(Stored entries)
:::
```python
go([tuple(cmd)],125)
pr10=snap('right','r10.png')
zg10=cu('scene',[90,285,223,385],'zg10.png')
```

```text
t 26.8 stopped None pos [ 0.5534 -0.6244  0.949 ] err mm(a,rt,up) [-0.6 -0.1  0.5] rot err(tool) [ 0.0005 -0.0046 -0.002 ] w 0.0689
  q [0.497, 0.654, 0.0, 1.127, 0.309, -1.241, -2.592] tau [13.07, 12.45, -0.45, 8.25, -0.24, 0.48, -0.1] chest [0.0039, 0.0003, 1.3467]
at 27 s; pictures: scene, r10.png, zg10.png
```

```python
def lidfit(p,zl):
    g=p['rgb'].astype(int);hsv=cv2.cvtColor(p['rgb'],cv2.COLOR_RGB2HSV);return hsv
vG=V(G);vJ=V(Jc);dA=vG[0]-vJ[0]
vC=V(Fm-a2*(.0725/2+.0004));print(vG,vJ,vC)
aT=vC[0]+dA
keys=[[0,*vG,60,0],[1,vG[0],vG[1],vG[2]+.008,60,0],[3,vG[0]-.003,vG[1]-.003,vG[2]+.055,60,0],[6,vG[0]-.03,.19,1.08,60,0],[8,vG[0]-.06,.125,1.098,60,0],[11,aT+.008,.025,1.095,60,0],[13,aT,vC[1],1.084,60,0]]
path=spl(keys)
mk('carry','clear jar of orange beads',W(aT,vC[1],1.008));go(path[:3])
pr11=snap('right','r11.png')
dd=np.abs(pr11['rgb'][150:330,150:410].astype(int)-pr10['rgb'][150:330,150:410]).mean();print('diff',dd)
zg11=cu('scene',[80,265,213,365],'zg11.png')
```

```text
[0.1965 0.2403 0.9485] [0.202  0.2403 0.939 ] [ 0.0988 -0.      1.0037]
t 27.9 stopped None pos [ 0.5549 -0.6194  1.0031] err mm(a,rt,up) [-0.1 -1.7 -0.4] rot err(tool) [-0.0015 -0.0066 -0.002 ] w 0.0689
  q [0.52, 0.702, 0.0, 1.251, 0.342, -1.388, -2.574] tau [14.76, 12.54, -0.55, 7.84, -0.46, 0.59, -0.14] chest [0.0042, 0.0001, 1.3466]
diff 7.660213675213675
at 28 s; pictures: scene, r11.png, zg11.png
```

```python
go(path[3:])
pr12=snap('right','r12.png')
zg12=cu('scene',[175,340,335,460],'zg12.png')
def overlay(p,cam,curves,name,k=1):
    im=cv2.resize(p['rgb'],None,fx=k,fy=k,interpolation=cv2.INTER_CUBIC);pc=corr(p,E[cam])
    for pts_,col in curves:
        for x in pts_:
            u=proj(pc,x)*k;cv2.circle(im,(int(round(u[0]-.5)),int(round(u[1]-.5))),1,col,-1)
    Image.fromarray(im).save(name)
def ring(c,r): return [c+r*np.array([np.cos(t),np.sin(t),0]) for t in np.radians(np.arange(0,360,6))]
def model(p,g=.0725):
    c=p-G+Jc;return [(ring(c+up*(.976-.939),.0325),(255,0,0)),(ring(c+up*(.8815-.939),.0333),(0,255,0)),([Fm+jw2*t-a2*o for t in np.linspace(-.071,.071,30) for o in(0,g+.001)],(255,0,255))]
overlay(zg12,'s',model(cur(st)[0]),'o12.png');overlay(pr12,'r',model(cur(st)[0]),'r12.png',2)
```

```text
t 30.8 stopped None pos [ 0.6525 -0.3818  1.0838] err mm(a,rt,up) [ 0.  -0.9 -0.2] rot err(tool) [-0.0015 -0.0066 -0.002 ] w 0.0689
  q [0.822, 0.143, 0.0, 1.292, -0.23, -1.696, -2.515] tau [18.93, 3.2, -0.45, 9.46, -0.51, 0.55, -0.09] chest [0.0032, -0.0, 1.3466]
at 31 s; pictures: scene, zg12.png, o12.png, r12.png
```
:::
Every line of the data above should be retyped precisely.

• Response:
```python
go([tuple(cmd)],125)
pr10=snap('right','r10.png')
zg10=cu('scene',[90,285,223,385],'zg10.png')
```

```text
t 26.8 stopped None pos [ 0.5534 -0.6244  0.949 ] err mm(a,rt,up) [-0.6 -0.1  0.5] rot err(tool) [ 0.0005 -0.0046 -0.002 ] w 0.0689
  q [0.497, 0.654, 0.0, 1.127, 0.309, -1.241, -2.592] tau [13.07, 12.45, -0.45, 8.25, -0.24, 0.48, -0.1] chest [0.0039, 0.0003, 1.3467]
at 27 s; pictures: scene, r10.png, zg10.png
```

```python
def lidfit(p,zl):
    g=p['rgb'].astype(int);hsv=cv2.cvtColor(p['rgb'],cv2.COLOR_RGB2HSV);return hsv
vG=V(G);vJ=V(Jc);dA=vG[0]-vJ[0]
vC=V(Fm-a2*(.0725/2+.0004));print(vG,vJ,vC)
aT=vC[0]+dA
keys=[[0,*vG,60,0],[1,vG[0],vG[1],vG[2]+.008,60,0],[3,vG[0]-.003,vG[1]-.003,vG[2]+.055,60,0],[6,vG[0]-.03,.19,1.08,60,0],[8,vG[0]-.06,.125,1.098,60,0],[11,aT+.008,.025,1.095,60,0],[13,aT,vC[1],1.084,60,0]]
path=spl(keys)
mk('carry','clear jar of orange beads',W(aT,vC[1],1.008));go(path[:3])
pr11=snap('right','r11.png')
dd=np.abs(pr11['rgb'][150:330,150:410].astype(int)-pr10['rgb'][150:330,150:410]).mean();print('diff',dd)
zg11=cu('scene',[80,265,213,365],'zg11.png')
```

```text
[0.1965 0.2403 0.9485] [0.202  0.2403 0.939 ] [ 0.0988 -0.      1.0037]
t 27.9 stopped None pos [ 0.5549 -0.6194  1.0031] err mm(a,rt,up) [-0.1 -1.7 -0.4] rot err(tool) [-0.0015 -0.0066 -0.002 ] w 0.0689
  q [0.52, 0.702, 0.0, 1.251, 0.342, -1.388, -2.574] tau [14.76, 12.54, -0.55, 7.84, -0.46, 0.59, -0.14] chest [0.0042, 0.0001, 1.3466]
diff 7.660213675213675
at 28 s; pictures: scene, r11.png, zg11.png
```

```python
go(path[3:])
pr12=snap('right','r12.png')
zg12=cu('scene',[175,340,335,460],'zg12.png')
def overlay(p,cam,curves,name,k=1):
    im=cv2.resize(p['rgb'],None,fx=k,fy=k,interpolation=cv2.INTER_CUBIC);pc=corr(p,E[cam])
    for pts_,col in curves:
        for x in pts_:
            u=proj(pc,x)*k;cv2.circle(im,(int(round(u[0]-.5)),int(round(u[1]-.5))),1,col,-1)
    Image.fromarray(im).save(name)
def ring(c,r): return [c+r*np.array([np.cos(t),np.sin(t),0]) for t in np.radians(np.arange(0,360,6))]
def model(p,g=.0725):
    c=p-G+Jc;return [(ring(c+up*(.976-.939),.0325),(255,0,0)),(ring(c+up*(.8815-.939),.0333),(0,255,0)),([Fm+jw2*t-a2*o for t in np.linspace(-.071,.071,30) for o in(0,g+.001)],(255,0,255))]
overlay(zg12,'s',model(cur(st)[0]),'o12.png');overlay(pr12,'r',model(cur(st)[0]),'r12.png',2)
```

```text
t 30.8 stopped None pos [ 0.6525 -0.3818  1.0838] err mm(a,rt,up) [ 0.  -0.9 -0.2] rot err(tool) [-0.0015 -0.0066 -0.002 ] w 0.0689
  q [0.822, 0.143, 0.0, 1.292, -0.23, -1.696, -2.515] tau [18.93, 3.2, -0.45, 9.46, -0.51, 0.55, -0.09] chest [0.0032, -0.0, 1.3466]
at 31 s; pictures: scene, zg12.png, o12.png, r12.png
```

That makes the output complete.